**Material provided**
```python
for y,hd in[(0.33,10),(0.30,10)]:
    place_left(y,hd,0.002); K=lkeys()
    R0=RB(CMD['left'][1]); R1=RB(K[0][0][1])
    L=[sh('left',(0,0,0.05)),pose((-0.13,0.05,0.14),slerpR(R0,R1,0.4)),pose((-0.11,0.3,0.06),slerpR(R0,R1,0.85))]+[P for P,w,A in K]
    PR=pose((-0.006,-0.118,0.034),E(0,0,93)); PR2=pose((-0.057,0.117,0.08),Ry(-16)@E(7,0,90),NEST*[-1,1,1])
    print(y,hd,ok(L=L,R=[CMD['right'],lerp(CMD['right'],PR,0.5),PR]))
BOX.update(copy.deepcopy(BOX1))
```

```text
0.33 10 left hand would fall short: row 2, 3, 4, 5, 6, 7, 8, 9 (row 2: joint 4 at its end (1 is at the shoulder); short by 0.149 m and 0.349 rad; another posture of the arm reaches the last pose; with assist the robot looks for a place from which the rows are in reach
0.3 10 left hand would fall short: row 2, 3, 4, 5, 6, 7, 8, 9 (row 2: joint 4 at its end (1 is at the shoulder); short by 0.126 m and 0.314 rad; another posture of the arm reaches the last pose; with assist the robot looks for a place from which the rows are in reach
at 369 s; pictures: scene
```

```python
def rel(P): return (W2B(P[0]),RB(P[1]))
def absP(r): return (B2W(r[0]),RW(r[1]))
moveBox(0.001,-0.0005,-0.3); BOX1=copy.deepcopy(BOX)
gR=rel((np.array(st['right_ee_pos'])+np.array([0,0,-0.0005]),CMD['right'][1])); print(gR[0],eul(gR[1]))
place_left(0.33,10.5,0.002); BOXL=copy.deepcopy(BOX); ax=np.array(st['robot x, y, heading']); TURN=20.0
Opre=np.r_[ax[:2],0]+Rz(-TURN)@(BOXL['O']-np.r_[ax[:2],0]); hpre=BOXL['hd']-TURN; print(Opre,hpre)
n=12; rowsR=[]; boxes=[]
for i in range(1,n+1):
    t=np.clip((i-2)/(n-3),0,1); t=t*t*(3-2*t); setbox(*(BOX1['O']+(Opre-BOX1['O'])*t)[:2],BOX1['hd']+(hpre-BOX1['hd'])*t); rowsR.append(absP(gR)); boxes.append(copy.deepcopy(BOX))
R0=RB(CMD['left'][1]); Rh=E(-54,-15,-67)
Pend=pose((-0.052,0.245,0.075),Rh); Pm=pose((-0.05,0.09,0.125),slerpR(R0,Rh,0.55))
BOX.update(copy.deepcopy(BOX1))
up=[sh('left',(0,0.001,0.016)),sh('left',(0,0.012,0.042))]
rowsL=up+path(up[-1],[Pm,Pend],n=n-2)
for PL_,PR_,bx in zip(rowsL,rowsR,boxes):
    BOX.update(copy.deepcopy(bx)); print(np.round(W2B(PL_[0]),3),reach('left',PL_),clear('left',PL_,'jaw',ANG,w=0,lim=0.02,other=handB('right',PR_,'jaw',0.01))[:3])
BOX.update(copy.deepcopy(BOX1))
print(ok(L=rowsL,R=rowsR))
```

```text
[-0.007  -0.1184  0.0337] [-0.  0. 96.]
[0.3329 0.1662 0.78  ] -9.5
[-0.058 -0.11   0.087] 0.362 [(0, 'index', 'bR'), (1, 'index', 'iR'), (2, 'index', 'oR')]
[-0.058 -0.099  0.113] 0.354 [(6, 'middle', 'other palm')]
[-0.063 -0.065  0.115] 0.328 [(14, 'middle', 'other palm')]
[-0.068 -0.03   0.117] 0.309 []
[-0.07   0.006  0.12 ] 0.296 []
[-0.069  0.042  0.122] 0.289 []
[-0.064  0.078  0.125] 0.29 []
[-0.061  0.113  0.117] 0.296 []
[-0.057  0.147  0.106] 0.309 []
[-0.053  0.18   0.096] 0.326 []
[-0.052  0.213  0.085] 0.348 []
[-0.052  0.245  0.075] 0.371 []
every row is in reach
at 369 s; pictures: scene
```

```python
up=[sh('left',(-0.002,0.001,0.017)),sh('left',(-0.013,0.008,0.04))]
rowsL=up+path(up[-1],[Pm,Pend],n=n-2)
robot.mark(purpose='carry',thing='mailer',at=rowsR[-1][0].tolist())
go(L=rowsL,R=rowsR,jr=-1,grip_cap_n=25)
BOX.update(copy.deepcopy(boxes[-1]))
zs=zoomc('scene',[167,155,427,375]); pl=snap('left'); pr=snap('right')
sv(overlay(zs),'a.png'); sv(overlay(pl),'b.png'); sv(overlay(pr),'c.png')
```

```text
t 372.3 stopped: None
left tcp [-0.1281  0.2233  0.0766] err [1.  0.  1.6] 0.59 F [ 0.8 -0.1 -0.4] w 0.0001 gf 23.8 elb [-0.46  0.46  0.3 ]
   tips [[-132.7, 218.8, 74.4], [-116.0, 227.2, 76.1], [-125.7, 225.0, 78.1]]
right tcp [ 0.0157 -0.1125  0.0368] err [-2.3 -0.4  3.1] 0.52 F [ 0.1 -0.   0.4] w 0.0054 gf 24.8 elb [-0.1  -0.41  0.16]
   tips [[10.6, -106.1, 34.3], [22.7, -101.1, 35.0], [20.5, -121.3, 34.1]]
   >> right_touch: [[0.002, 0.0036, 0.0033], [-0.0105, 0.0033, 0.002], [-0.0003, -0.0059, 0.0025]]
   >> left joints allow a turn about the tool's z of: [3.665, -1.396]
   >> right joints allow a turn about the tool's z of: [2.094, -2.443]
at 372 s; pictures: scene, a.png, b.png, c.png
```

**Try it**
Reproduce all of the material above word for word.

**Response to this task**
```python
for y,hd in[(0.33,10),(0.30,10)]:
    place_left(y,hd,0.002); K=lkeys()
    R0=RB(CMD['left'][1]); R1=RB(K[0][0][1])
    L=[sh('left',(0,0,0.05)),pose((-0.13,0.05,0.14),slerpR(R0,R1,0.4)),pose((-0.11,0.3,0.06),slerpR(R0,R1,0.85))]+[P for P,w,A in K]
    PR=pose((-0.006,-0.118,0.034),E(0,0,93)); PR2=pose((-0.057,0.117,0.08),Ry(-16)@E(7,0,90),NEST*[-1,1,1])
    print(y,hd,ok(L=L,R=[CMD['right'],lerp(CMD['right'],PR,0.5),PR]))
BOX.update(copy.deepcopy(BOX1))
```

```text
0.33 10 left hand would fall short: row 2, 3, 4, 5, 6, 7, 8, 9 (row 2: joint 4 at its end (1 is at the shoulder); short by 0.149 m and 0.349 rad; another posture of the arm reaches the last pose; with assist the robot looks for a place from which the rows are in reach
0.3 10 left hand would fall short: row 2, 3, 4, 5, 6, 7, 8, 9 (row 2: joint 4 at its end (1 is at the shoulder); short by 0.126 m and 0.314 rad; another posture of the arm reaches the last pose; with assist the robot looks for a place from which the rows are in reach
at 369 s; pictures: scene
```

```python
def rel(P): return (W2B(P[0]),RB(P[1]))
def absP(r): return (B2W(r[0]),RW(r[1]))
moveBox(0.001,-0.0005,-0.3); BOX1=copy.deepcopy(BOX)
gR=rel((np.array(st['right_ee_pos'])+np.array([0,0,-0.0005]),CMD['right'][1])); print(gR[0],eul(gR[1]))
place_left(0.33,10.5,0.002); BOXL=copy.deepcopy(BOX); ax=np.array(st['robot x, y, heading']); TURN=20.0
Opre=np.r_[ax[:2],0]+Rz(-TURN)@(BOXL['O']-np.r_[ax[:2],0]); hpre=BOXL['hd']-TURN; print(Opre,hpre)
n=12; rowsR=[]; boxes=[]
for i in range(1,n+1):
    t=np.clip((i-2)/(n-3),0,1); t=t*t*(3-2*t); setbox(*(BOX1['O']+(Opre-BOX1['O'])*t)[:2],BOX1['hd']+(hpre-BOX1['hd'])*t); rowsR.append(absP(gR)); boxes.append(copy.deepcopy(BOX))
R0=RB(CMD['left'][1]); Rh=E(-54,-15,-67)
Pend=pose((-0.052,0.245,0.075),Rh); Pm=pose((-0.05,0.09,0.125),slerpR(R0,Rh,0.55))
BOX.update(copy.deepcopy(BOX1))
up=[sh('left',(0,0.001,0.016)),sh('left',(0,0.012,0.042))]
rowsL=up+path(up[-1],[Pm,Pend],n=n-2)
for PL_,PR_,bx in zip(rowsL,rowsR,boxes):
    BOX.update(copy.deepcopy(bx)); print(np.round(W2B(PL_[0]),3),reach('left',PL_),clear('left',PL_,'jaw',ANG,w=0,lim=0.02,other=handB('right',PR_,'jaw',0.01))[:3])
BOX.update(copy.deepcopy(BOX1))
print(ok(L=rowsL,R=rowsR))
```

```text
[-0.007  -0.1184  0.0337] [-0.  0. 96.]
[0.3329 0.1662 0.78  ] -9.5
[-0.058 -0.11   0.087] 0.362 [(0, 'index', 'bR'), (1, 'index', 'iR'), (2, 'index', 'oR')]
[-0.058 -0.099  0.113] 0.354 [(6, 'middle', 'other palm')]
[-0.063 -0.065  0.115] 0.328 [(14, 'middle', 'other palm')]
[-0.068 -0.03   0.117] 0.309 []
[-0.07   0.006  0.12 ] 0.296 []
[-0.069  0.042  0.122] 0.289 []
[-0.064  0.078  0.125] 0.29 []
[-0.061  0.113  0.117] 0.296 []
[-0.057  0.147  0.106] 0.309 []
[-0.053  0.18   0.096] 0.326 []
[-0.052  0.213  0.085] 0.348 []
[-0.052  0.245  0.075] 0.371 []
every row is in reach
at 369 s; pictures: scene
```

```python
up=[sh('left',(-0.002,0.001,0.017)),sh('left',(-0.013,0.008,0.04))]
rowsL=up+path(up[-1],[Pm,Pend],n=n-2)
robot.mark(purpose='carry',thing='mailer',at=rowsR[-1][0].tolist())
go(L=rowsL,R=rowsR,jr=-1,grip_cap_n=25)
BOX.update(copy.deepcopy(boxes[-1]))
zs=zoomc('scene',[167,155,427,375]); pl=snap('left'); pr=snap('right')
sv(overlay(zs),'a.png'); sv(overlay(pl),'b.png'); sv(overlay(pr),'c.png')
```

```text
t 372.3 stopped: None
left tcp [-0.1281  0.2233  0.0766] err [1.  0.  1.6] 0.59 F [ 0.8 -0.1 -0.4] w 0.0001 gf 23.8 elb [-0.46  0.46  0.3 ]
   tips [[-132.7, 218.8, 74.4], [-116.0, 227.2, 76.1], [-125.7, 225.0, 78.1]]
right tcp [ 0.0157 -0.1125  0.0368] err [-2.3 -0.4  3.1] 0.52 F [ 0.1 -0.   0.4] w 0.0054 gf 24.8 elb [-0.1  -0.41  0.16]
   tips [[10.6, -106.1, 34.3], [22.7, -101.1, 35.0], [20.5, -121.3, 34.1]]
   >> right_touch: [[0.002, 0.0036, 0.0033], [-0.0105, 0.0033, 0.002], [-0.0003, -0.0059, 0.0025]]
   >> left joints allow a turn about the tool's z of: [3.665, -1.396]
   >> right joints allow a turn about the tool's z of: [2.094, -2.443]
at 372 s; pictures: scene, a.png, b.png, c.png
```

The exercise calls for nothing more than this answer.